Perusahaan Besar Blak-blakan, AI Jadi Alasan PHK
Jakarta, CNBC Indonesia — Gelombang pemutusan hubungan kerja (PHK) kembali membayangi pasar tenaga kerja global sepanjang 2025. Kecerdasan buatan (artificial intelligence/AI) kini secara terbuka diakui sejumlah perusahaan raksasa sebagai faktor utama di balik pemangkasan ribuan karyawan.
Data firma konsultan Challenger, Gray & Christmas mencatat, AI telah memicu hampir 55.000 PHK di Amerika Serikat sepanjang tahun ini. Secara keseluruhan, total PHK pada 2025 menembus 1,17 juta orang, tertinggi sejak pandemi Covid-19 pada 2020.
Tekanan inflasi, kenaikan tarif, hingga kebutuhan menekan biaya operasional membuat AI dipandang sebagai solusi cepat untuk efisiensi.
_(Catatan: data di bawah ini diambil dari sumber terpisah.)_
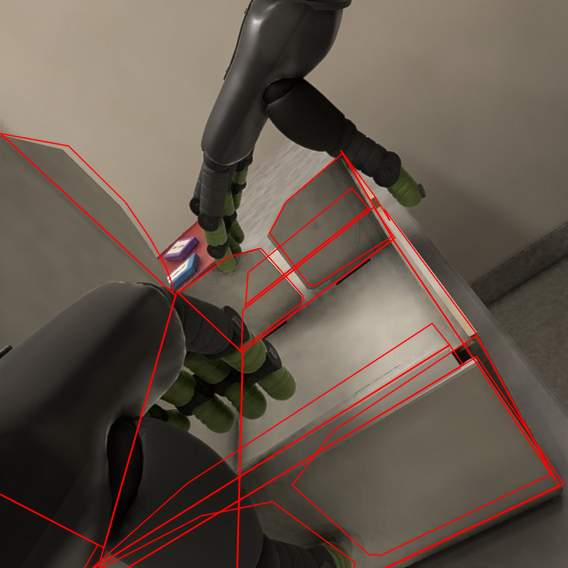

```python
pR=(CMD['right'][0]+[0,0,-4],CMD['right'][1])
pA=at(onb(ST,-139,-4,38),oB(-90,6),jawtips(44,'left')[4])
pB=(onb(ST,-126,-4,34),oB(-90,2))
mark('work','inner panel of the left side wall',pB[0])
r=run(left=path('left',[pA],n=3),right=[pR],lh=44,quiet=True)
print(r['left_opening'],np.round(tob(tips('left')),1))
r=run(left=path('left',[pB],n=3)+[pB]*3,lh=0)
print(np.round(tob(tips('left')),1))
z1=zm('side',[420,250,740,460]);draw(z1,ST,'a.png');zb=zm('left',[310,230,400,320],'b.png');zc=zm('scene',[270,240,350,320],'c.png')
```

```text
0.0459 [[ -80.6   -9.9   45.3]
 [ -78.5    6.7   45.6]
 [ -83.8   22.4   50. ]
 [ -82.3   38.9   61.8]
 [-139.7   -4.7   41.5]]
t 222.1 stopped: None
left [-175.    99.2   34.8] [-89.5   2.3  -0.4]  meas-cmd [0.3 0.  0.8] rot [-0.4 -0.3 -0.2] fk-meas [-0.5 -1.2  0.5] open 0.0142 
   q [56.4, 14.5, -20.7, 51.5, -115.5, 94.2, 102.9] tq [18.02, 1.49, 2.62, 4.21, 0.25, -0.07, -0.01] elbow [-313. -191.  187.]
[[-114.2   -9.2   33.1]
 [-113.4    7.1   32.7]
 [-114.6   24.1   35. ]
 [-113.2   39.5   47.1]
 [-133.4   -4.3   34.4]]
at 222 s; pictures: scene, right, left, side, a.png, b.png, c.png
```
Studi Massachusetts Institute of Technology (MIT) menunjukkan AI sudah mampu menggantikan sekitar 11,7% pekerjaan di AS dan berpotensi memangkas biaya upah hingga US$1,2 triliun.
Mengutip CNBC Internasional, Minggu (21/12/2025) sejumlah perusahaan besar yang secara terbuka menyebut AI dalam strategi PHK dan restrukturisasi pada 2025 antara lain Amazon, Microsoft, Salesforce, IBM, CrowdStrike, dan Workday.
Amazon misalnya, menjadi sorotan setelah memangkas 14.000 posisi korporasi pada Oktober. Manajemen menyebut langkah tersebut dilakukan untuk memperkuat investasi pada proyek-proyek strategis, termasuk AI.
Microsoft juga telah memangkas sekitar 15.000 karyawan sepanjang 2025. CEO Satya Nadella menegaskan transformasi AI mendorong perubahan besar pada model bisnis dan kebutuhan tenaga kerja perusahaan.
Salesforce mengonfirmasi pemangkasan 4.000 staf layanan pelanggan dengan dukungan AI. Bahkan, CEO Marc Benioff menyebut teknologi tersebut kini telah mengerjakan hingga separuh beban kerja perusahaan.
IBM, CrowdStrike, dan Workday turut mengikuti langkah serupa. Meski IBM mengklaim tetap membuka lowongan di sektor yang membutuhkan pemikiran kritis, perusahaan mengakui AI telah menggantikan ratusan posisi administratif.
Namun, sejumlah akademisi menilai AI kerap dijadikan kambing hitam. Fabian Stephany dari Oxford Internet Institute menyebut PHK lebih banyak dipicu oleh perekrutan berlebihan saat pandemi, yang kini harus dikoreksi.
"Ini sebagian merupakan pemecatan terhadap orang-orang yang sebenarnya tidak memiliki prospek jangka panjang yang berkelanjutan. Namun alih-alih mengakui kesalahan perhitungan dua atau tiga tahun lalu, perusahaan menjadikan AI sebagai kambing hitam," ujar Stephany.